The only consistent hallmark of his project is the bifurcation between its analysis of our malaise, and the solutions it proposes. Failed welfare reform efforts are only the latest example: a hollowed-out industrial base, stagnant real wages and a culture of chronic economic inactivity is met by a set of puny cuts to personal independence payments. Now these tweaks to the minutiae are undeliverable. National renewal is unthinkable. Backbenchers have eyes on their slender majorities — they’ve seen Starmer flip-flopping, disavowing his own past 12 months in The Observer, and they know he has no plan. They are now emboldened, smelling blood, perhaps Morgan McSweeney’s, or perhaps Rachel Reeves’s.

Tony Benn used to talk about weathervane politicians, but our current Prime Minister is more akin to a plastic bag blowing in the wind. The void at the top allows factional actors to transpose any number of worldviews onto the blank canvas of Downing Street’s vision. There’s Blue Labour Starmer, progressive Starmer, and technocratic Starmer, who bristles at the mention of any superfluous “isms”. We once had Corbynite Starmer.

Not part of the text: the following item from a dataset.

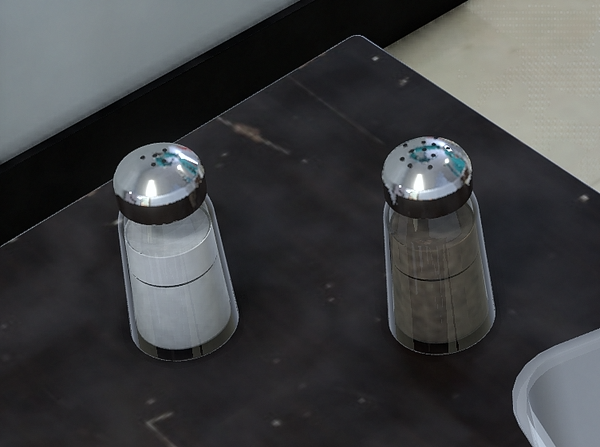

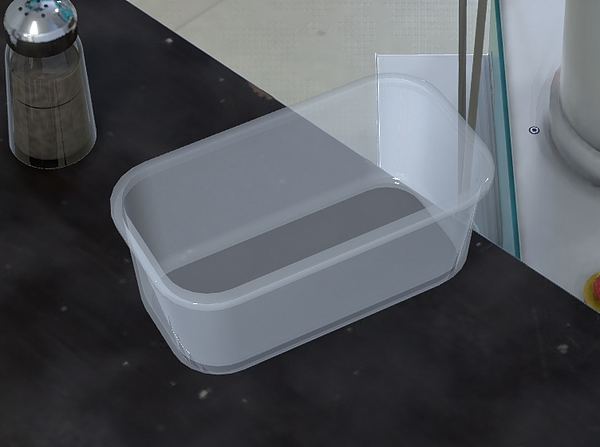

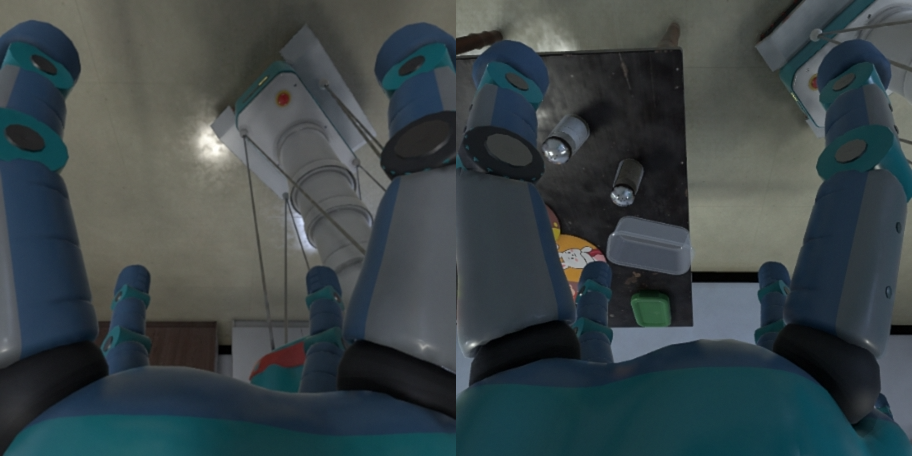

After the welfare vote, we have zombie Starmer, in office but not in power. Reforming welfare treats the symptom, not the cause. It’s palliative care, relatively straightforward compared with the real task of building a new economic paradigm that provides secure, well-paid employment across the country. That would be a real 1945 moment — but it would require a solid ideological grounding, bound up in intensely political struggles, contested notions of the common good, and a new political economy. Starmerism can’t even do tinkering. Its time is up.